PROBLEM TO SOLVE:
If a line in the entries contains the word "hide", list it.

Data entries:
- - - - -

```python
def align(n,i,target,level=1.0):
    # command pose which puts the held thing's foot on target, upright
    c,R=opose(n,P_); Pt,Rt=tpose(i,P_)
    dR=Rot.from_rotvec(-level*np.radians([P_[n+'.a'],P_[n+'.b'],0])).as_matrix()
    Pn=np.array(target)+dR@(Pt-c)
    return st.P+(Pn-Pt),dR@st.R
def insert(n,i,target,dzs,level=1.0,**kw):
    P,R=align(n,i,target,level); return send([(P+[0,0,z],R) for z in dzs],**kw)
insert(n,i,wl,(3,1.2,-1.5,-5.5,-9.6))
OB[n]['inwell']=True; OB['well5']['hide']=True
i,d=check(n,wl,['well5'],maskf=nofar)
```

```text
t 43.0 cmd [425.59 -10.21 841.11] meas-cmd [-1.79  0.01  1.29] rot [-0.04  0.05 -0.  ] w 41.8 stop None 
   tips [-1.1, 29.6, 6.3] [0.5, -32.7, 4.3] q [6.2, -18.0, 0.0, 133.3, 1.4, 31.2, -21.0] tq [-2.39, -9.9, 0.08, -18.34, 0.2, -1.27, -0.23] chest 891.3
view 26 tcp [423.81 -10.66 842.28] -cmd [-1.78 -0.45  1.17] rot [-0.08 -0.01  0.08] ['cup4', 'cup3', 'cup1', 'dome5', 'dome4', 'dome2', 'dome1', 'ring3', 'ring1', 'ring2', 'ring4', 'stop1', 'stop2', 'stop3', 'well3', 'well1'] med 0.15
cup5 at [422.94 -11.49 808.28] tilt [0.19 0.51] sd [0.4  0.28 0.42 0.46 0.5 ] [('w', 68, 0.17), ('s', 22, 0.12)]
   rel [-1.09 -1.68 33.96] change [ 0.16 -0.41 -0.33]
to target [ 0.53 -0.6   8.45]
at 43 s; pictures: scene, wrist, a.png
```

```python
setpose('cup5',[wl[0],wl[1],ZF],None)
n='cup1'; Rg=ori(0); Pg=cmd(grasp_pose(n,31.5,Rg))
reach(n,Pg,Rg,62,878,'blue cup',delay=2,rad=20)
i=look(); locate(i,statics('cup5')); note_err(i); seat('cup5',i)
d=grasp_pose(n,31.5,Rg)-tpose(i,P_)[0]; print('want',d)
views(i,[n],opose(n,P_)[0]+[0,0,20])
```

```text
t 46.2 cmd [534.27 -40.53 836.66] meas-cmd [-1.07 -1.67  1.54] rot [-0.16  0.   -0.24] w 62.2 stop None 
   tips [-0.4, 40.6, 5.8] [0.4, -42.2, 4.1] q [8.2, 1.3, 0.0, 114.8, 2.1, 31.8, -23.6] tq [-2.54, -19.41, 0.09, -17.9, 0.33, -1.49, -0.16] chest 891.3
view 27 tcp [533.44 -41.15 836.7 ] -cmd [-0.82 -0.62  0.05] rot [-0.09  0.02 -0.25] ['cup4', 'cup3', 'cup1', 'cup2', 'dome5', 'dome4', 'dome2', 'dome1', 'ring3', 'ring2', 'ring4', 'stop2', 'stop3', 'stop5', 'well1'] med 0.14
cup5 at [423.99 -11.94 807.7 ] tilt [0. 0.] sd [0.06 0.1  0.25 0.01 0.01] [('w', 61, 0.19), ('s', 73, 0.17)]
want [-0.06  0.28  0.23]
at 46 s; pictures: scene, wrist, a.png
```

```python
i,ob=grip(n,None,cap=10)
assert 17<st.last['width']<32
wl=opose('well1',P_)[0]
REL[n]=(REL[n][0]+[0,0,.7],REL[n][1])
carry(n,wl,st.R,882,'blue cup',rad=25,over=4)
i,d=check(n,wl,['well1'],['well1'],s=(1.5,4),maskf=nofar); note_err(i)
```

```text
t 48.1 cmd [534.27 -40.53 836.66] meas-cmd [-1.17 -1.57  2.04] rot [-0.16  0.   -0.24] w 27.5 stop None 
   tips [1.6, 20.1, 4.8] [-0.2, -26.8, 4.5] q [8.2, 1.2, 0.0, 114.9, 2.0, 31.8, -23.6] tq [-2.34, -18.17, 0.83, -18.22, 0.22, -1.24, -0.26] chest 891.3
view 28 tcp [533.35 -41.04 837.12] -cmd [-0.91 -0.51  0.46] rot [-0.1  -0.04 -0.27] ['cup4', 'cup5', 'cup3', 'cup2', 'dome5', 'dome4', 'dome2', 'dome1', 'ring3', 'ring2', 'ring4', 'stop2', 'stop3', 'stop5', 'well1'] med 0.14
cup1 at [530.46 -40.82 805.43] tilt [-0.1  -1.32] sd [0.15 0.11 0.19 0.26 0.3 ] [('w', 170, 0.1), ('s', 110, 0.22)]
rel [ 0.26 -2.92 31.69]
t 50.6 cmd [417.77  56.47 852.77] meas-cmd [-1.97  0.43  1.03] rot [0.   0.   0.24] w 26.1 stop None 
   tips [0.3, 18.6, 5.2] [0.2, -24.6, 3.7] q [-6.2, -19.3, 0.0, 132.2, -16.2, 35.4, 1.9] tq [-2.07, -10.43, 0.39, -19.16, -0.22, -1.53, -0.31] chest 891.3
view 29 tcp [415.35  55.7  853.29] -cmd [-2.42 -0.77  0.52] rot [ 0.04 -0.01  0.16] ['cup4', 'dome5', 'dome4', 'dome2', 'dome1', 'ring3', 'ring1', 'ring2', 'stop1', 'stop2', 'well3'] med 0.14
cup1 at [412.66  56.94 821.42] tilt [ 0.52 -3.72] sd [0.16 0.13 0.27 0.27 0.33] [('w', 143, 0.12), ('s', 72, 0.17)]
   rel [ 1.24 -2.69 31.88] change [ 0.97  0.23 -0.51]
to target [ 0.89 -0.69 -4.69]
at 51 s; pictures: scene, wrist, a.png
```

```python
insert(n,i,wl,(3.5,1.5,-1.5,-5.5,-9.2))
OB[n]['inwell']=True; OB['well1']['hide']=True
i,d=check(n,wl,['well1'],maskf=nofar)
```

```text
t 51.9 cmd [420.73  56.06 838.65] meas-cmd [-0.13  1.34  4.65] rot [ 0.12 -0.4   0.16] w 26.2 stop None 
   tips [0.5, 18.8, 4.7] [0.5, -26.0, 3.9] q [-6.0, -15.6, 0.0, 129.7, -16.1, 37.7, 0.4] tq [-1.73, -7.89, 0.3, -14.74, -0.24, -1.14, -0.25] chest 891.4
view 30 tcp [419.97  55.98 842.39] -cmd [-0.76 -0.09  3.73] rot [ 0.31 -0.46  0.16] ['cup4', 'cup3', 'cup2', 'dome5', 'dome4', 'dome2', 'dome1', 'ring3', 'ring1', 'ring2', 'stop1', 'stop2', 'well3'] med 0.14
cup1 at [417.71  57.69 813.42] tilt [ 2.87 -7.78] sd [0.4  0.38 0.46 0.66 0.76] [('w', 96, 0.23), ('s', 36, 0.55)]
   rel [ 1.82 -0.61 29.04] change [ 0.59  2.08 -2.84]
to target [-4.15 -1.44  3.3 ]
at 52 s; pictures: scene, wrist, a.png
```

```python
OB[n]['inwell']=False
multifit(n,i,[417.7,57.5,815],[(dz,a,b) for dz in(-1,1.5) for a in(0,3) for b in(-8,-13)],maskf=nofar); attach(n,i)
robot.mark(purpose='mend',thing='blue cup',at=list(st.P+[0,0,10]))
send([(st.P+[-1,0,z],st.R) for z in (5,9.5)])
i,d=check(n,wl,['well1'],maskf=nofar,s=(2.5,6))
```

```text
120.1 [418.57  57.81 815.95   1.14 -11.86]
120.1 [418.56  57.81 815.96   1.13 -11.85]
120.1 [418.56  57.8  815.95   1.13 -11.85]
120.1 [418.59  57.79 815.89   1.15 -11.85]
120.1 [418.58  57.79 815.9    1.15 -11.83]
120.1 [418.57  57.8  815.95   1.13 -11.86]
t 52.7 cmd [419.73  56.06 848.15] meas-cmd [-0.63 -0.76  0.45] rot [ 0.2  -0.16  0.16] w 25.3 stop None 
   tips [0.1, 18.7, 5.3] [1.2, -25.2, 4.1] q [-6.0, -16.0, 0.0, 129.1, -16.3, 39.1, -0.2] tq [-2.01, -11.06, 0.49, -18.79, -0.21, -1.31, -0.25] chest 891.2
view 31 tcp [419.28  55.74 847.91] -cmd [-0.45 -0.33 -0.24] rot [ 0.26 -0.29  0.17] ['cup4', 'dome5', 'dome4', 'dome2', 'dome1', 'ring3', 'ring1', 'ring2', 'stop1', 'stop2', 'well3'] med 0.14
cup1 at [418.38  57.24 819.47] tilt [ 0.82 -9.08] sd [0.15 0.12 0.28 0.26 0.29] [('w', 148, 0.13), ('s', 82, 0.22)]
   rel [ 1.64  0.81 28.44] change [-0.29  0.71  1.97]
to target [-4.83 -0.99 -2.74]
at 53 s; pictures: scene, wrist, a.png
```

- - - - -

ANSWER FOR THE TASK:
OB[n]['inwell']=True; OB['well5']['hide']=True
OB[n]['inwell']=True; OB['well1']['hide']=True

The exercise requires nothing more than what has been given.